角川春樹事務所創立10周年記念作品として、本書を原作とする映画が製作され、1986年4月26日に全国で公開された。矢代の成長と、滝川との友情を描いた物語としての基本に変更はないものの、その結末をはじめ、ストーリーには大きなアレンジが加えられている。また、過去に角川映画に出演したスターたちが、ワンシーンの顔見せや画面の隅にかろうじて映り込む程度のエキストラ的端役を含め大挙出演している。

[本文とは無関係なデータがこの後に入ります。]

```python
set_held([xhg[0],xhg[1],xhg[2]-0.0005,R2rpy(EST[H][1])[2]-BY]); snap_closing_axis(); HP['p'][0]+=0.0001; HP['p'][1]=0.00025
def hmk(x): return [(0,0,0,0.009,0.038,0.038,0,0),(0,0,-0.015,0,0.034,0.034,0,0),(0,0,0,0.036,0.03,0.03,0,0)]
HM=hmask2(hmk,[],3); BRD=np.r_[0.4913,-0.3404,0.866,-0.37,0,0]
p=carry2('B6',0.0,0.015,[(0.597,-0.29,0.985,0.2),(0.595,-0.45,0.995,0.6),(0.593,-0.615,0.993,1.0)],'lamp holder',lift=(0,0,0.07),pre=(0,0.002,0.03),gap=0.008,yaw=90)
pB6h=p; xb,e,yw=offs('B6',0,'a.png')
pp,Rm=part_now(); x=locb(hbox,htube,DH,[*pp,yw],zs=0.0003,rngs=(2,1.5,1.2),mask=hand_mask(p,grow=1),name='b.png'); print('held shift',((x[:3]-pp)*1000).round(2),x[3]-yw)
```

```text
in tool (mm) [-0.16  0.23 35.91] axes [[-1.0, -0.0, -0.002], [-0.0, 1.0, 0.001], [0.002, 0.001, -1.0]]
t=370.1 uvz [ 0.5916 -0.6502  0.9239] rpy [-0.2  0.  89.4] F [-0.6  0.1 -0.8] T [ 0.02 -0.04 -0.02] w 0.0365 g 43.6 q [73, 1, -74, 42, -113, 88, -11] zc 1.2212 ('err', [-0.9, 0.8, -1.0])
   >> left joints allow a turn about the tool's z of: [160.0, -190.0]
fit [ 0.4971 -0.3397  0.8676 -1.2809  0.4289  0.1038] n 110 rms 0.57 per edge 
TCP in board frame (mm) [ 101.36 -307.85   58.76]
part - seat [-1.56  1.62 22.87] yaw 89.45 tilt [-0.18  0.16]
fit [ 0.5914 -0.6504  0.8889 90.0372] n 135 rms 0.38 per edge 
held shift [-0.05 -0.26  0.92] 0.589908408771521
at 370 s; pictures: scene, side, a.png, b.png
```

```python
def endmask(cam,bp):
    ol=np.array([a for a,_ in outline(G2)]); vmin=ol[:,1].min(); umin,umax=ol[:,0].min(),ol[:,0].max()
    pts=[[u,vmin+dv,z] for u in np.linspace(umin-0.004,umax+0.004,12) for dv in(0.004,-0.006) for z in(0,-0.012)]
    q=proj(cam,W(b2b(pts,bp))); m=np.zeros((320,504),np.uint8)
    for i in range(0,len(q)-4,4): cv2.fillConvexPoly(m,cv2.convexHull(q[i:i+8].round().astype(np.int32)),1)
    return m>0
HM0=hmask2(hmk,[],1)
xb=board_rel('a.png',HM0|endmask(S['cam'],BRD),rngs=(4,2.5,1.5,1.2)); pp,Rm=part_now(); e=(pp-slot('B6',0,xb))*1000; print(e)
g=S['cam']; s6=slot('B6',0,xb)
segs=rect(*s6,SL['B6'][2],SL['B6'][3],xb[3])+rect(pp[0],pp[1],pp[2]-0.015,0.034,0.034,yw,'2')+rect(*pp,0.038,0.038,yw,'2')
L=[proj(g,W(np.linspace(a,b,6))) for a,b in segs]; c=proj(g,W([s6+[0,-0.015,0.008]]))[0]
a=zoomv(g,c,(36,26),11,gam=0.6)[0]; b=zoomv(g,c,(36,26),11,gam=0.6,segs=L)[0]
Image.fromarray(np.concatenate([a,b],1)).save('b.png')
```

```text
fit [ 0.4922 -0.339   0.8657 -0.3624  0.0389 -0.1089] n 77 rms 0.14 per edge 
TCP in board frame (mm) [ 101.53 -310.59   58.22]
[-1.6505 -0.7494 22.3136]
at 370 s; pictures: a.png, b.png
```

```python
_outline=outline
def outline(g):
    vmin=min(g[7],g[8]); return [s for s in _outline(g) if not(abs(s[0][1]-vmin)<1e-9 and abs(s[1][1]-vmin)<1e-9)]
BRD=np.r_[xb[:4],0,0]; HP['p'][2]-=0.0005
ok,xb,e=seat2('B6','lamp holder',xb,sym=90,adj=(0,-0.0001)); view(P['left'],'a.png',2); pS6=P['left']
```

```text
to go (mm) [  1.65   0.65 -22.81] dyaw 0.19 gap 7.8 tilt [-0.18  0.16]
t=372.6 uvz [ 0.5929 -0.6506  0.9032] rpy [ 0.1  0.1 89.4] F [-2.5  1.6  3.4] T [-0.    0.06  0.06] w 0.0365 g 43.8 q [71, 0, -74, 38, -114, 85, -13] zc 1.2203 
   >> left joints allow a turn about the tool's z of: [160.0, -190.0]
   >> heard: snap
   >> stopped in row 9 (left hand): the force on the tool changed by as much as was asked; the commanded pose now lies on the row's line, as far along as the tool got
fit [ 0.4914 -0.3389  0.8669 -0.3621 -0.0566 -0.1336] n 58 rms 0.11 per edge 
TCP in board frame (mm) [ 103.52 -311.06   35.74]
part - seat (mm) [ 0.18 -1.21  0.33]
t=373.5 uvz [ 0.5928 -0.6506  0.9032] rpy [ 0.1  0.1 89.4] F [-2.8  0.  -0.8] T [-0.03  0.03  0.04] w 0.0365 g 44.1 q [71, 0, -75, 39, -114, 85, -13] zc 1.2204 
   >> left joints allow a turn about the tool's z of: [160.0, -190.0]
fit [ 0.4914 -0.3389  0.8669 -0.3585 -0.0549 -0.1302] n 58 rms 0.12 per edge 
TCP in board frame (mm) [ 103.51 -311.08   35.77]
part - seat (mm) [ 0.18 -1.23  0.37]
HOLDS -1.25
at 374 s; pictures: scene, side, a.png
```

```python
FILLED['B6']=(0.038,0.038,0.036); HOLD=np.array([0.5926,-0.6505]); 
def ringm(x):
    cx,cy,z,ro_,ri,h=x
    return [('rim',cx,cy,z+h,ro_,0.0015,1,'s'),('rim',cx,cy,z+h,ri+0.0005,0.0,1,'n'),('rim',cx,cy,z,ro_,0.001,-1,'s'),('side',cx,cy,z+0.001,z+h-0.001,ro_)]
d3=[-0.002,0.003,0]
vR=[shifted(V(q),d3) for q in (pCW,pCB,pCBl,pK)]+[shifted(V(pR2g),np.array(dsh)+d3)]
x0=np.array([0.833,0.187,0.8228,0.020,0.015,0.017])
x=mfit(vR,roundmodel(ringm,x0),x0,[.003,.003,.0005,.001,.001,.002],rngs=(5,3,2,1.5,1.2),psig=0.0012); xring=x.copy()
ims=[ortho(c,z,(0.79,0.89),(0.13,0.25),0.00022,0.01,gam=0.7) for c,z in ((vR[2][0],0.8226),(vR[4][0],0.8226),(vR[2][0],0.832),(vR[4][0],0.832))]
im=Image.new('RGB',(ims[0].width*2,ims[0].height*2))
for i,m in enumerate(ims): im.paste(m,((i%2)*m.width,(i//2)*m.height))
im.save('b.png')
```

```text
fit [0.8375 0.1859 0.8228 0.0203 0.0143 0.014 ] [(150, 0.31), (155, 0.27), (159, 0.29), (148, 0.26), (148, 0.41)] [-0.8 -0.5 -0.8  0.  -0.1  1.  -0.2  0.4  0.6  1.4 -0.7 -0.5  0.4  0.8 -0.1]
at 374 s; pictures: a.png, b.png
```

80年代後半に世界的なジャズブームが起こり、50年代ブームが到来すると睨んだ角川は、本作公開の前年に公開された洋画『コットンクラブ』を鑑賞して、甘くノスタルジックな映画にしようと、自社から1983年に出ていた栗本薫の原作を選ぶ。イタリア映画の香りを画面から出したいという思いから、映画全体の色調はセピア調に統一され、配役も相手役のヤクザをイタリアマフィア的なイメージで捉えるため、鹿賀丈史が起用された。本作は、角川春樹事務所の専属俳優であった野村宏伸を役者として鍛え上げる目的もあり、角川は野村を自身の分身と仮託して、私物の革ジャンを劇中で着用させた。大人向けの映画として企画されたが、配収は10億円に届かず、50年代ブームも到来しなかった。前年に薬師丸ひろ子が退社し、翌年には原田知世や渡辺典子が独立して、アイドル映画が作れなくなった角川映画は劇場アニメに傾倒して行くことになる[2]。 、
作者自身の脚本・演出により、本書を原作とするミュージカルが製作され、2000年6月29日から同年7月3日にかけて、東京・シアターVアカサカにて上演された。物語のテーマに変更はないが、矢代俊一の設定が、サックス奏者からダンサーに変更されている。